Equity markets around the globe are, for the most part, posting solid gains. The Nikkei in Tokyo surged 6 percent as Tibor posted its largest daily decline since December 1999. Stocks in Australia are posting small losses, in spite of a greater than anticipated 75 basis point cut in the base rate by the central bank. The Hang Seng climbed about 0.3 percent as borrowing costs declined and stocks fell in Shanghai as commodity prices slumped.

Stocks in Europe have surged 2 percent. Bloomberg cites better than expected results from Clariant AG (which I have never heard about until this moment) as well as better results from UK clothing manufacturer Marks and Spencer. That seems to be a rather slender reed to credit for the early price action but that is the most informative little nugget that I discovered as I scrolled through the news.

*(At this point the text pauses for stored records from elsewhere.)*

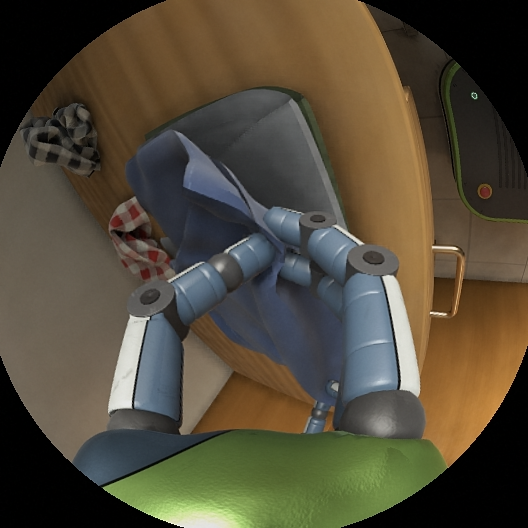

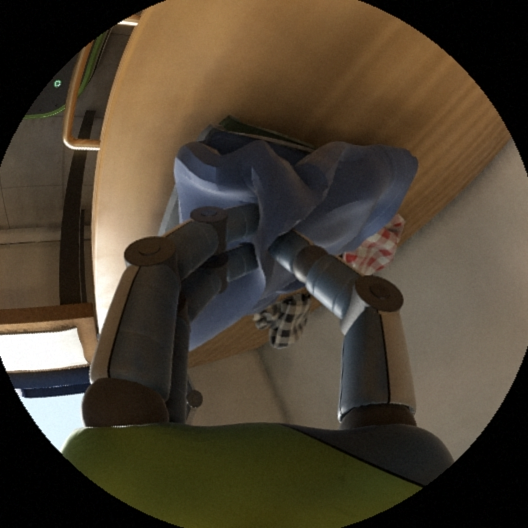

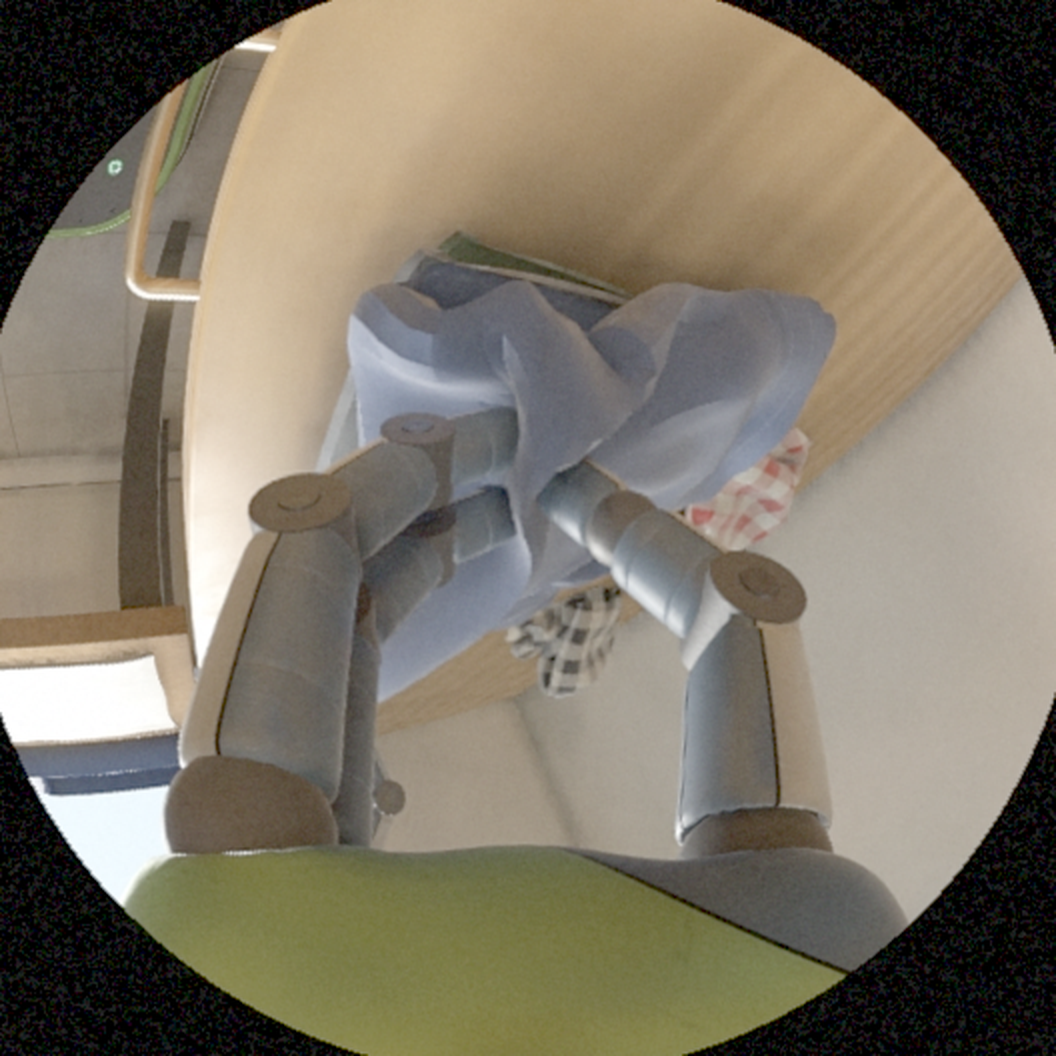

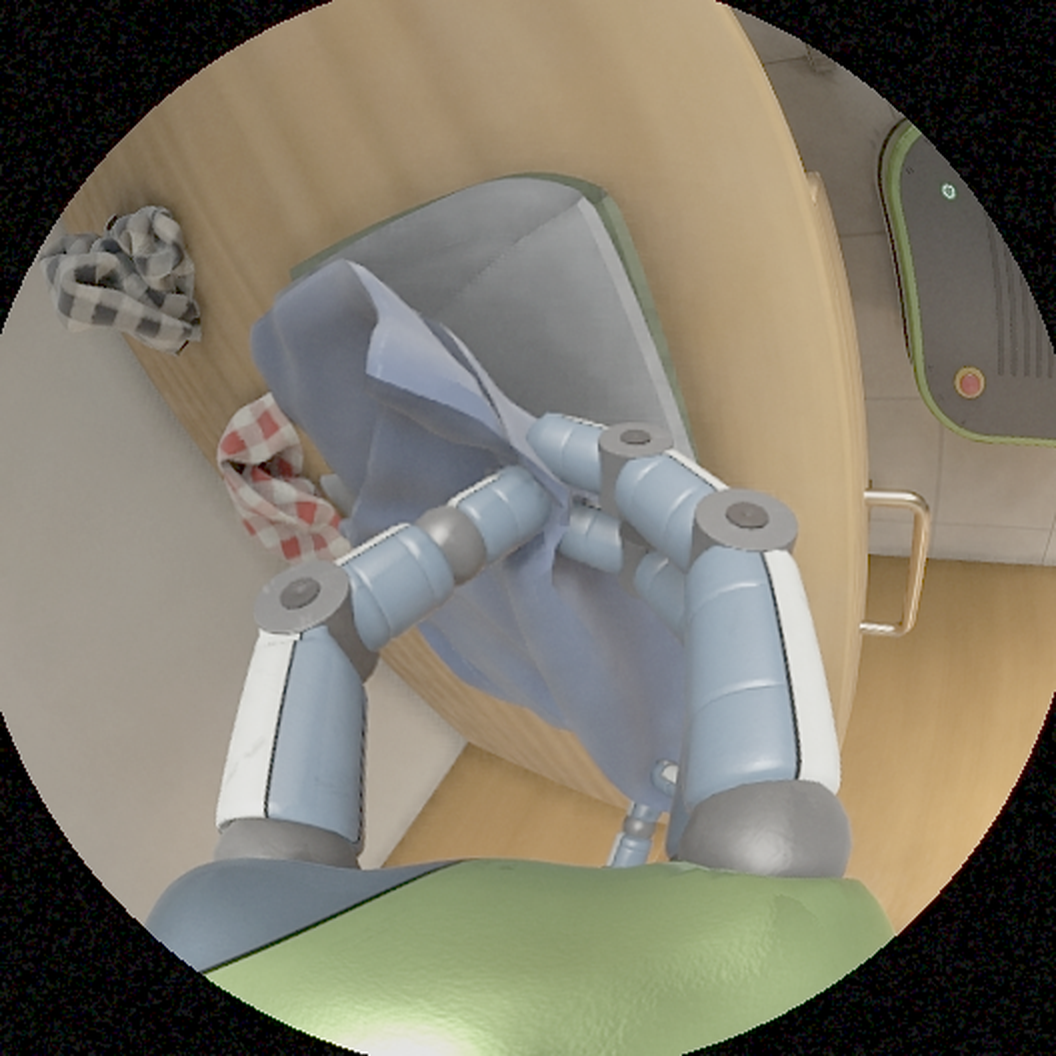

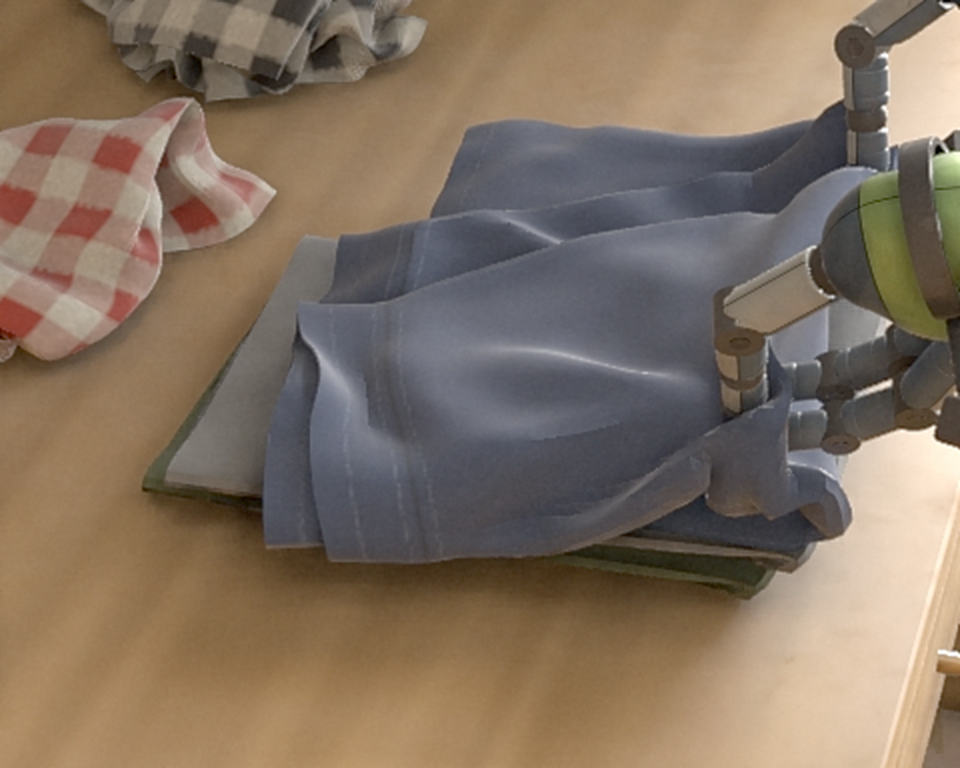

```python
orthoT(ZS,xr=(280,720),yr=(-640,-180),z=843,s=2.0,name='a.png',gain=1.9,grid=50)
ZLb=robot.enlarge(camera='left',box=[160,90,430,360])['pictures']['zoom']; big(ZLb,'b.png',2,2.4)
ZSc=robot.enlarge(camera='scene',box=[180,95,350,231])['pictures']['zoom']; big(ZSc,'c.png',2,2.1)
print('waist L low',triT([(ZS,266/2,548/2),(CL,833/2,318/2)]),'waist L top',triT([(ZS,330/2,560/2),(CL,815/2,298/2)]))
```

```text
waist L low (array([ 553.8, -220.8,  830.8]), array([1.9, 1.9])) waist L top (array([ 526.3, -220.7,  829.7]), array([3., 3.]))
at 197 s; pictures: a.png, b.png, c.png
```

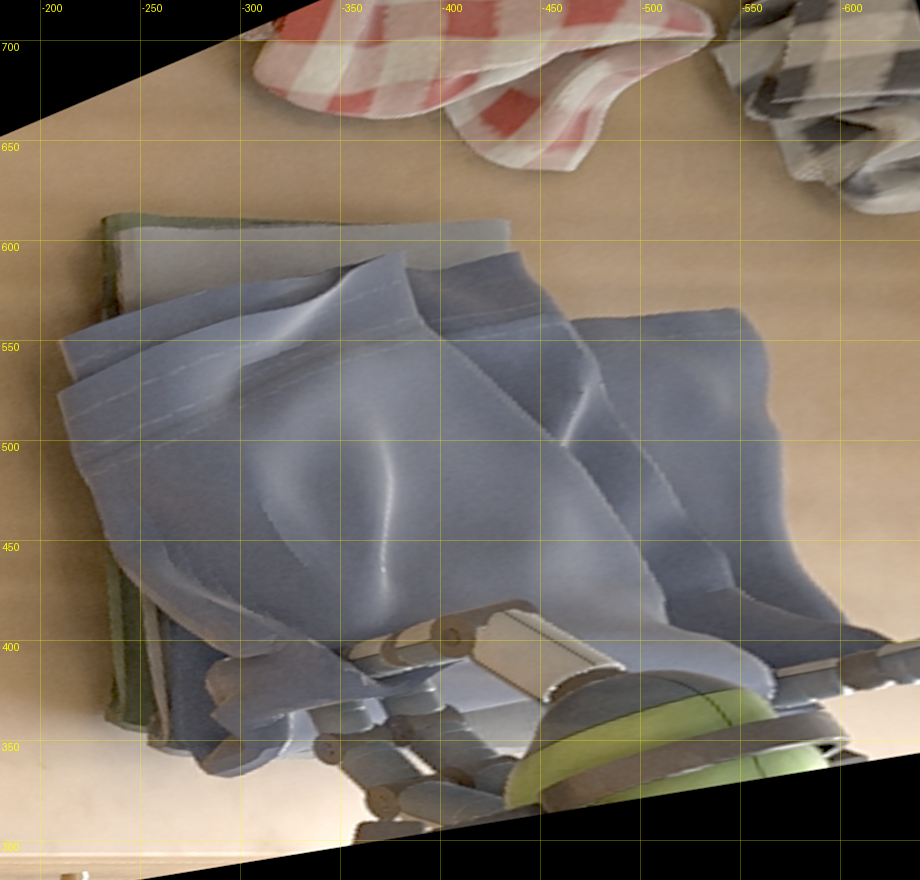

Equity futures on US stocks have climbed more than 2 percent and indicate a robust opening when the trading day begins in New York.

I must confess to being thoroughly flummoxed by the price actions and once again suffer for viewing the world through the prism of a bond market operative. I am not about to list each of the recent data points which suggests that this recession is shaping up as the most serious decline in output since the Volcker engineered recession of the early 1980s. I can understand and comprehend some recovery in stocks from oversold territory but I can not fathom the follow through buying which continues as we speak.

I am convinced that this recession will be deeper than the conventional wisdom posits, and the recovery when it comes will be feeble. The appetite to take risk has been fundamentally altered and changed. Old business models have been destroyed. A new and radically different model must emerge to replace it. That enterprise is akin to turning a supertanker in the ocean. The turn is not tight but is a long looping exercise.

So I suspect that when the recession ends, the return to growth will be slow and rates of growth will be less than the 3 percent to which the economy has geared itself during the years of boom and financial obfuscation.

There is very little economic data on tap today as only the report on September factory orders will undergo investor scrutiny.

Today is an historic election day in the US. Many will follow the exit polls to garner a glimpse of vox populi. I will wait for the polls to close and for the results to roll in.

Virginia has been a reliable Republican state every year since Lyndon Johnson won his landslide in 1964. Polls show Senator Obama leading there. If the polls are accurate and he does break the Republican stranglehold on that state in Presidential politics, it is likely to be a long and unpleasant evening for the GOP as a political exorcism chases the ghosts of Barry Goldwater and Ronald Reagan from the stage.

If Senator Obama does triumph in what was once viewed as quixotic crusade against the Clinton regency, it will close a seminal chapter in the very long book which is American racism. Race has been the 1,000-pound gorilla in the American living room since the first slaves were impressed and inhumanly floated across the ocean as cargo in the 17th century to Virginia.

Race bedeviled the founders and framers of the Constitution who crafted a scheme which counted slaves as 6/10 of a person for apportionment purposes. In spite of their allegedly enlightened outlook, the crafters of the Constitution presided over a world in which many African slaves felt that they would receive a better shot at freedom from King George than they would from one George Washington.

There was a constant tension between the Free states and the slave states and gifted legislators such as Henry Clay cobbled together compromises which saved the Union for a time. Inevitably, the compromises failed and a bloody war settled the question.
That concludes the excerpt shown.